Joseph L. Casale wrote:
Or you can go active-active with GFS. :)
Ok, based on Lon Hohberger's and your suggestion, I'll mock this up.
I presume the choice on Pri/Pri w/ GFS2 overcomes management issues
imposed on the Pri/Sec role case's that would otherwise be involved.
Yes. Personally, I'm still using GFS1, but RedHat deem GFS2 stable
enough for production. You may want to trial both and see what yields
better performance. GFS1 is more tweakable, so some people are reporting
much better performance with it for their use cases.
Looking through drbd.sh I see case's for promote/demote, I added this (the wrapper actually)
as a resource "script" with a child "fs" in a mock cluster as the underlying device
was primary on that node, it just started:) How does rhcs know when adding a "script"
to pass the required cases? How do I configure this?
I use it in active-active mode with GFS. In that case I just use the
fencing agent in DRBD's "stonith" configuration so that when
disconnection occurs, the failed node gets fenced.

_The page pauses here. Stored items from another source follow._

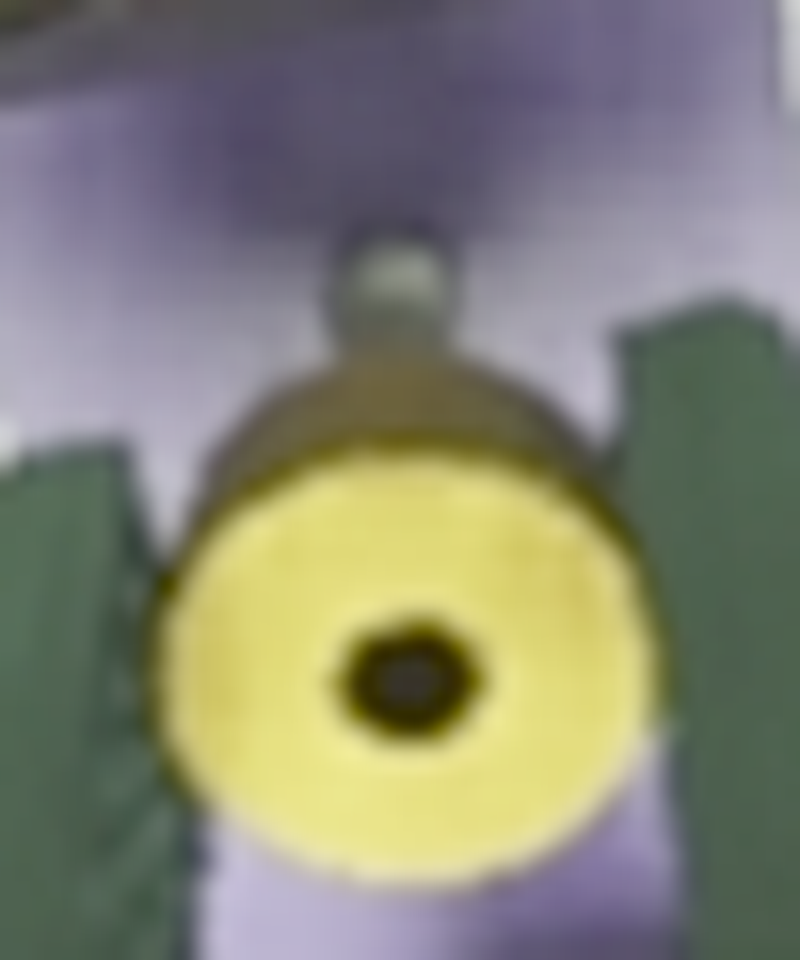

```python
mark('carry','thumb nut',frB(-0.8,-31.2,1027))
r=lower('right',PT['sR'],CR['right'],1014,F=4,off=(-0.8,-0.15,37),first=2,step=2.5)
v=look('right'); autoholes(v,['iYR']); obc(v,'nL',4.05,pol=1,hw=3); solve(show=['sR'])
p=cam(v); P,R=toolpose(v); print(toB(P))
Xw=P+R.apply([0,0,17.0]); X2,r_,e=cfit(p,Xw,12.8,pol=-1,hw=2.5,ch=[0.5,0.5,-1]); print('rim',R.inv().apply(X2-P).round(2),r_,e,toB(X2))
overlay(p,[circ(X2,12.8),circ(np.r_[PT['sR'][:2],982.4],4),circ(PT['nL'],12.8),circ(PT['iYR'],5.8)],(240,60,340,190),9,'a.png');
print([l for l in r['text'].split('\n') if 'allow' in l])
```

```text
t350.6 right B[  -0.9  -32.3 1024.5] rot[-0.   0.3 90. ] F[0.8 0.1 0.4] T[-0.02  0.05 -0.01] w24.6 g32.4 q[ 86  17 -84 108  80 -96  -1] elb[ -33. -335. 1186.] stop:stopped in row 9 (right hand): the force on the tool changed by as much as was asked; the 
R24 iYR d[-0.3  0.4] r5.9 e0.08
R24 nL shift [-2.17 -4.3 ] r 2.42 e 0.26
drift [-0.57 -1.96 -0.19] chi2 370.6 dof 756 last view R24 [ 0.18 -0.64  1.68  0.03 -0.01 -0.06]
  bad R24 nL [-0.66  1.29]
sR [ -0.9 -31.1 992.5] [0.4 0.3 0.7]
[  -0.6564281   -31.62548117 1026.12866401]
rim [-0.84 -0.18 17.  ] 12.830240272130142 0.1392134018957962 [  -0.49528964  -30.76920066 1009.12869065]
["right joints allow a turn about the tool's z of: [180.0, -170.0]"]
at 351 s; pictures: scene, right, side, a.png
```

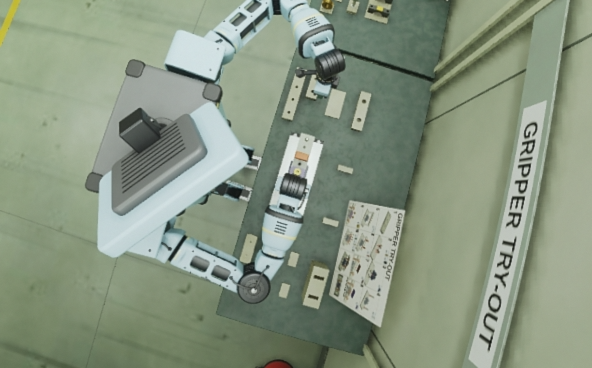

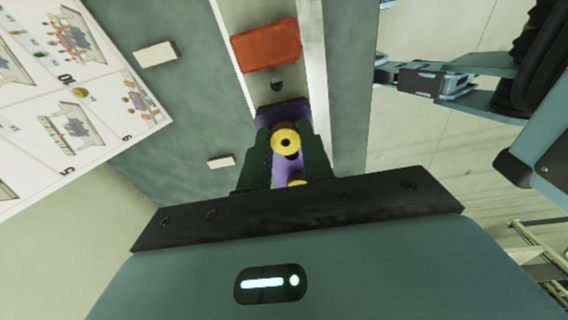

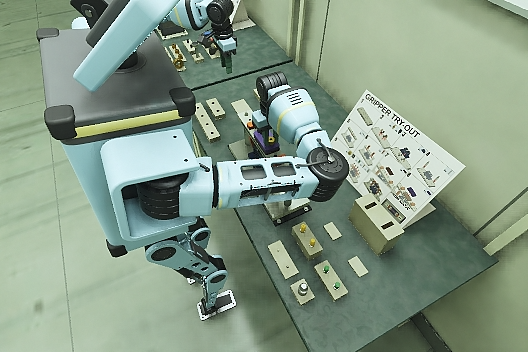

I see the ifmib fencing agent in git, am I ok to utilize this as my single fencing
agent in this drbd pri/pri setup with gfs2? I suspect this would be effective
in my environment given the equipment I have.
Sorry, never used that fencing agent. Perhaps someone else can answer that.
Does this allow me to neglect the use of stonith and the config in the drbd.conf
file and let rhcs handle fencing solely on its own? Or is this additional layer
of fencing something needed to be done for drbd's sake, in that case I guess I
would implement both?
I implement both, just in case there is a weird transient outage and
DRBD disconnects but RHCS doesn't. You lose nothing by putting it in
stonith in drbd.conf, and it can save you problems later on.